Wolf Prize Laureate in Mathematics 2017
Affiliation at the time of the award:
Princeton University, USA
“for their striking contributions to analysis and geometry”.
Charles Fefferman (born in 1949) evidenced an affinity for mathematics at an early age. As a 9-year-old in suburban Maryland, his interest in science fiction and rocketry led to a study of physics, and with it the desire to master the mathematics necessary to understand the physics textbooks he read. At age 12, he was being tutored by professors at the University of Maryland, where he matriculated at 14. He graduated in 1966 at the age of 17 with bachelor’s degrees in both mathematics and physics, earned with the highest distinction, having already published a paper on symbolic logic.
Fefferman earned his doctorate in mathematics in 1969 at Princeton University, supervised by Elias M. Stein, for a thesis entitled Inequalities for Strongly Regular Convolution Operators. After serving as a lecturer at Princeton for the 1969-1970 academic year, he took a position at the University of Chicago; one year later, in 1971, he was promoted to full professor there, making him the youngest full professor in the United States. In 1973 Fefferman returned to Princeton as a full professor, and was appointed the Herbert E. Jones ’43 Professor. He served as Chair of the Mathematics Department from 1999 to 2002.
Fefferman has been a dominant figure in analysis in the last 40 years, having made dramatic advances in a number of major new directions. It is no exaggeration to say that he is the most influential analyst of his generation. His major achievements include:
- He revolutionized our understanding of fundamental parts or real analysis by proving the duality of BMO with Hardy space H¹, whose results nowadays have innumerable applications.

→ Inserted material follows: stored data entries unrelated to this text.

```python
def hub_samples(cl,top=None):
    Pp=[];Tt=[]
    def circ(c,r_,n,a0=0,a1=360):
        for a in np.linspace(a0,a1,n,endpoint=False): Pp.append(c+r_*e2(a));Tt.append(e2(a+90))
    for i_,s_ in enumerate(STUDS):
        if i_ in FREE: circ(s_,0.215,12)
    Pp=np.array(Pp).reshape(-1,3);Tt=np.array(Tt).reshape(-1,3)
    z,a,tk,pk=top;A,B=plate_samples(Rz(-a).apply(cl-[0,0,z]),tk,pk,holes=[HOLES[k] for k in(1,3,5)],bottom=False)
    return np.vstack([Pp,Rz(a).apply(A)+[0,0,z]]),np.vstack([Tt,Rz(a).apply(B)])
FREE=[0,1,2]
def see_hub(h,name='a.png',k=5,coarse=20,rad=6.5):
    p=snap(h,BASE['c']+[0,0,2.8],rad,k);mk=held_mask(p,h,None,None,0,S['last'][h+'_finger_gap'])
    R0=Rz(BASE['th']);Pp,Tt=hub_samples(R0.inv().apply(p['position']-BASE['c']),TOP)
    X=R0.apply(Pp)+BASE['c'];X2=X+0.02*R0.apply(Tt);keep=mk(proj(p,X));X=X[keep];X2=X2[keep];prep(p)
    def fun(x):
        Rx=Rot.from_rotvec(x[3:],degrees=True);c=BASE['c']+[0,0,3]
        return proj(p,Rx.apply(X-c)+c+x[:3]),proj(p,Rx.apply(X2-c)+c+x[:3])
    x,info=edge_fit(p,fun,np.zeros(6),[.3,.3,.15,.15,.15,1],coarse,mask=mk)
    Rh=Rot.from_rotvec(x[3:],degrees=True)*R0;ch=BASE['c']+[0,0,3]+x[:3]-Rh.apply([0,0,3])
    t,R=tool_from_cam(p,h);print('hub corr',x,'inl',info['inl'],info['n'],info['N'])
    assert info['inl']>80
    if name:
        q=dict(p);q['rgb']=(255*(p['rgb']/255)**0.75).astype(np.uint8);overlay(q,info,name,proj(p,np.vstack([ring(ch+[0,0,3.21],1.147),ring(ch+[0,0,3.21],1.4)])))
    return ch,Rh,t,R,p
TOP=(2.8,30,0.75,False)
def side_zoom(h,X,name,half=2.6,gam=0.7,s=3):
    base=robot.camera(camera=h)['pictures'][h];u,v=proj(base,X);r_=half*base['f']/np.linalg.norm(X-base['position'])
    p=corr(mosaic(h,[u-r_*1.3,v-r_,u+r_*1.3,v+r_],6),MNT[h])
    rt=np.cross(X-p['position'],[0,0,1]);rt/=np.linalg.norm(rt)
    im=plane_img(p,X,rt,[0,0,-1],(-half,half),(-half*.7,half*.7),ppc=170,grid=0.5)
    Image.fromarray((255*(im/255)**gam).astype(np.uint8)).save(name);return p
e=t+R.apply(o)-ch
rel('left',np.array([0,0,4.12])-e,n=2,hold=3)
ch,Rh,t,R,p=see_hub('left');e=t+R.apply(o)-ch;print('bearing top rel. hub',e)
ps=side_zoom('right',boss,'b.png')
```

- Fefferman made the first major breakthroughs in the areas related to Bochner-Riesz summability and restriction theorems, in finding a counter-example for the disc multiplier, and proving the first important positive results in this area.
- Fefferman’s study of the Bergman kernel and mapping properties of strongly pseudo-convex domains is a landmark in the field of several complex variables and has also opened the way for important geometric consequences.
- Fefferman obtained among the best results in the theory of pseudo-differential operators in the last 40 years:
- Resolving with Beals a fundamental open problem of local stability.
- Obtaining with Phong the optimal results for positive operators and sharp Garding inequalities.
- Achieving the decisive results for second-order non-negative sub-elliptic operators.
- In the last ten years he has obtained dramatic breakthroughs and important generalizations in the area of the Whitney extension problem. This fundamental work is contained in a series of works beginning with five papers in the Annals of Mathematics from 2005 to 2009, and including more recently collaborations with B. Klartag, A. Israel, and K. Luli. It deals with the general problem of given a set E in Rn and a function f0 on E, when (and how) does it extend to a function f on Rn that belongs to a given Banach space X of “smooth” functions (e.g. when X = Ck).
Charles Fefferman is awarded the Wolf Prize for making major contributions to several fields, including several complex variables, partial differential equations and subelliptic problems. He introduced new fundamental techniques into harmonic analysis and explored their application to a wide range of fields including fluid dynamics, spectral geometry and mathematical physics. This had a major impact on regularity questions for classical equations such as the Navier-Stokes equation and the Euler equation. He solved major problems related to the fine structure of solutions to partial differential equations.